French President Francois Hollande said Assad can’t be an ally in the battle against terror. Assad is an “objective ally” of the Islamic State, Hollande told French ambassadors in Paris.

The U.S. is aiming to tackle the Islamic State without helping the Assad regime, though that may prove difficult, according to Michael Desch, professor of political science at the University of Notre Dame.

“This is a circle that can’t be squared,” Desch said by e-mail. “In both Saddam Hussein’s Iraq and now Assad’s Syria we tried to overthrow brutal dictators only to find that their replacements were even worse.” Islamic State “is far more of a threat than Assad and if attacking the former bolsters the latter, so be it,” he said.

The Islamic State, which evolved from the al-Qaeda in Iraq, appeared in Syria two years after the anti-Assad uprising began, emerging in April 2013 following its break from the al-Qaeda-affiliated al-Nusra Front.

Initially called the Islamic State in Iraq and the Levant and known as ISIL or ISIS, it made its first statement from Raqqah in May 2013 with the public execution of three civilians wrongly accused of being army officers. They were Alawites, the branch of Shiite Islam that Assad belongs to.

Mohammad, a Raqqah resident who declined to give his full name because of fear of reprisals, said people are unhappy with the strict social codes imposed by the Islamic State.

Women cannot leave home without a male guardian, shops have to close five times for prayer and people accused of theft have their hands cut off in public, he said. “People yearn for the pre-war days,” he said after arriving in Beirut. “But they’re too intimidated to speak out.”
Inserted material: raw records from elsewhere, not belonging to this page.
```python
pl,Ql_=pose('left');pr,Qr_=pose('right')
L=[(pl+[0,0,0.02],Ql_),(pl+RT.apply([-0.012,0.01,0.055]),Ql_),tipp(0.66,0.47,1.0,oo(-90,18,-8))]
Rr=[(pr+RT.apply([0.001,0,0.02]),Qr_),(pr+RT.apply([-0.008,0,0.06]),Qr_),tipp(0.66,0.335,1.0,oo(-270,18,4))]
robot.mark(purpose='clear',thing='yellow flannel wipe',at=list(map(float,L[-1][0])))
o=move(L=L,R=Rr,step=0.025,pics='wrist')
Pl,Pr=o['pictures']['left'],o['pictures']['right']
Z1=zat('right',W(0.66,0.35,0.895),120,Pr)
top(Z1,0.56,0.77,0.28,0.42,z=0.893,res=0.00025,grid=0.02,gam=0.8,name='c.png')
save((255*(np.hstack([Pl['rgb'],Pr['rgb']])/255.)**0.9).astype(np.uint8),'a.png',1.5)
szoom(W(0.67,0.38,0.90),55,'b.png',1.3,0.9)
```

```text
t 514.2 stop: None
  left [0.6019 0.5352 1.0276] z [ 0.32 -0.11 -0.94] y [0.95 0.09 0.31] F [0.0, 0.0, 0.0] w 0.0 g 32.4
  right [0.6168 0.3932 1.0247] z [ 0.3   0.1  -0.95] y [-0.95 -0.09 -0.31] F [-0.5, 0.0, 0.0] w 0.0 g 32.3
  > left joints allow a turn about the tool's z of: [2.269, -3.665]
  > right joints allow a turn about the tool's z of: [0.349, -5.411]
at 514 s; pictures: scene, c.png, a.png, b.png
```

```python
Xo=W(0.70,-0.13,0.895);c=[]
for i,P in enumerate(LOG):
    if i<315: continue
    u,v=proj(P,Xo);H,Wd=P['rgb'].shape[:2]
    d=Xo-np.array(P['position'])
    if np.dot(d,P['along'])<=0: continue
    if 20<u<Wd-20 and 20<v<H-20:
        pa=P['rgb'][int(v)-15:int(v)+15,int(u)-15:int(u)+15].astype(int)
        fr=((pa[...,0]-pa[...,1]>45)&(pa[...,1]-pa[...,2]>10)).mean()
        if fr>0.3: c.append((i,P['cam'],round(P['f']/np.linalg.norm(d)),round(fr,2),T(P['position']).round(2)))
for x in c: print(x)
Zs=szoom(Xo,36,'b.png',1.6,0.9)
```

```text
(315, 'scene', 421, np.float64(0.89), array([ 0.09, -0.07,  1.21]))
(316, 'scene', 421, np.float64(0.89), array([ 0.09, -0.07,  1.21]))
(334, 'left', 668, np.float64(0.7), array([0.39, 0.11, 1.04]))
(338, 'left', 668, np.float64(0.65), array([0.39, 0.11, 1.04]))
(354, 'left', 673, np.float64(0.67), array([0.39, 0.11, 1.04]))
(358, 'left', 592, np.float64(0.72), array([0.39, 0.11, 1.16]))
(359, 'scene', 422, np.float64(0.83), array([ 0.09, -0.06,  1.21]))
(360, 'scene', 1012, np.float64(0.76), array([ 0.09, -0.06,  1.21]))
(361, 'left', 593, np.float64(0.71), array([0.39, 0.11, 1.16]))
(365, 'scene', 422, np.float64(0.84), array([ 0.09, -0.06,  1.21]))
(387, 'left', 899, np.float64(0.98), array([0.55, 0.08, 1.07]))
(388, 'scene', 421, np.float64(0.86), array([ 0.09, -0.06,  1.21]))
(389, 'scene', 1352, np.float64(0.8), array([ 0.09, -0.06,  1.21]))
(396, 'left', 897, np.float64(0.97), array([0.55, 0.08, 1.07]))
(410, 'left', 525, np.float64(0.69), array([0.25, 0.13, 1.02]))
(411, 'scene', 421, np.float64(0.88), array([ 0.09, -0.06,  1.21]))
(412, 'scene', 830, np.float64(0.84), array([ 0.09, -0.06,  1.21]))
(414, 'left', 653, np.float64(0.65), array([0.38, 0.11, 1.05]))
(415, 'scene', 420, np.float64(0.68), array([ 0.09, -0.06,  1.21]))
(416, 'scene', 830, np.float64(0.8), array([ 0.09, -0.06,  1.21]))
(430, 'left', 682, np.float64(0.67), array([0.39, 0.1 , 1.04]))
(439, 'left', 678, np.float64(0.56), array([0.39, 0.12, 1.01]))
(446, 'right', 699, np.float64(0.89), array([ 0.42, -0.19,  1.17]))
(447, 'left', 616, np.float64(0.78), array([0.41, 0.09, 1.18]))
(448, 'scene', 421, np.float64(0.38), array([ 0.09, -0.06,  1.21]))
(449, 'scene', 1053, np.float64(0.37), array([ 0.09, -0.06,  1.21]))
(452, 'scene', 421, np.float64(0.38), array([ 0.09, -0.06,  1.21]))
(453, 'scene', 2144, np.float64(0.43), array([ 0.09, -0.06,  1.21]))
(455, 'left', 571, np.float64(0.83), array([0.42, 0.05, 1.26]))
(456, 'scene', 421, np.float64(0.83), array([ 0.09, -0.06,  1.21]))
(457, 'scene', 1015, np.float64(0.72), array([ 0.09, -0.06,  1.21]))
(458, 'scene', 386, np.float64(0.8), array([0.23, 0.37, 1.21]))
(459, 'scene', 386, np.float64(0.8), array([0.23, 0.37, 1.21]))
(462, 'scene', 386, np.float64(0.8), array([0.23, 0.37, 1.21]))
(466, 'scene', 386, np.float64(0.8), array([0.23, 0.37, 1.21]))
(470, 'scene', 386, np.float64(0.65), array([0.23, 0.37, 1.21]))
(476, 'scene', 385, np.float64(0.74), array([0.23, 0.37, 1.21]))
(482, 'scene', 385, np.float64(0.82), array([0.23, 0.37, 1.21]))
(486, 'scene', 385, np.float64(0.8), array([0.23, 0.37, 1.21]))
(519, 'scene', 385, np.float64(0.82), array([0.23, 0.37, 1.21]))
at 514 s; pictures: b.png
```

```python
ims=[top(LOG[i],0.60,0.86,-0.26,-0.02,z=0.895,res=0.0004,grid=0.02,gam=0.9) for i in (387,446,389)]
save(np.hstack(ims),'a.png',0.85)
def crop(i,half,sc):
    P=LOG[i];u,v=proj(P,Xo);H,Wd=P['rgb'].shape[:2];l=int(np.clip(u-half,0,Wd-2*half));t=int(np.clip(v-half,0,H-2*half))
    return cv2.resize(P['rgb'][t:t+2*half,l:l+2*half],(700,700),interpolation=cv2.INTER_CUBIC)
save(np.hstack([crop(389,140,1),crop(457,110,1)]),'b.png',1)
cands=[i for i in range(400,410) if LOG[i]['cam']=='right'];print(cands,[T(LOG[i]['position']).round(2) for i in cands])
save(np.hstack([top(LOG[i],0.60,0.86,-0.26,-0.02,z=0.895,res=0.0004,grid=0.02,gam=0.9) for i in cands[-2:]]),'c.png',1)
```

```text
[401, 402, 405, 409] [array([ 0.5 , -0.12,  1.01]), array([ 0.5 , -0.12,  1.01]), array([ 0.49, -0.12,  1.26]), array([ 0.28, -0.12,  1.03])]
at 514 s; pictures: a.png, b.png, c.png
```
The Islamic State yesterday killed dozens of Syrian soldiers it captured after seizing the Tabaqa military airport in Raqqah province this weekend, Rami Abdurrahman, head of the U.K.-based Syrian Observatory for Human Rights, said by phone. The observatory put the number of executions at more than 120.

A video posted online by the Unified Media Center of Raqqah showed more than 100 men in the custody of Islamic State militants forced to march in their underwear at gunpoint.

The Sunni group fought other rebels, wresting control of large areas that stretch from northern Syria to the border with Iraq in the east and killing about 2,700 fighters from other anti-Assad groups, according to the observatory.

With money from oil fields it controls in Syria and Iraq, it has managed to attract recruits. More than 6,300 mostly Syrian fighters joined the group in July, according to the observatory, which has been documenting the war through a network of activists. Syrian fighters get $400 a month, plus $50 for each child and $100 for each wife. Foreign fighters receive an additional $400 a month, it said.

Assad’s forces had engaged less with the group than other rebels partly because its brand of Islamic extremism fit the Syrian government’s narrative that terrorists are behind the insurgency against it and not activists seeking democracy.

That may change as the Islamic State digs in, said Austin Long, an assistant professor at Columbia University’s School of International and Public Affairs. The group may “push harder on the Syrian government” if it suffers military reversals across the border in Iraq, he said.

The next step for Islamic State will be to consolidate its gains and engage in activity that’s going to keep the other side off balance, such as anti-Shiite bombings in Iraq, said Bokhari, co-author of Political Islam in the Age of Democratization published last year. It also will seek to exploit the differences among rebels fighting Assad’s forces, he said.

Raqqah, about 300 kilometers northeast of the capital Damascus, became the first provincial capital to fall to the opposition in 2013. The Islamic State captured most of the province from other rebel groups earlier this year. This weekend, it completed its takeover of the province from the government when it seized the Tabaqa military airport.

Bokhari said if the Islamic State comes under U.S. aerial attack, many of the more moderate rebels may not join a war against it that could potentially boost Assad’s regime by weakening one of its main enemies.

“From the rebel point of view they don’t want a fight that strengthens the regime,” said Bokhari. “So today even if they go and fight the Islamic State, tomorrow they could have a hard time fighting the government.”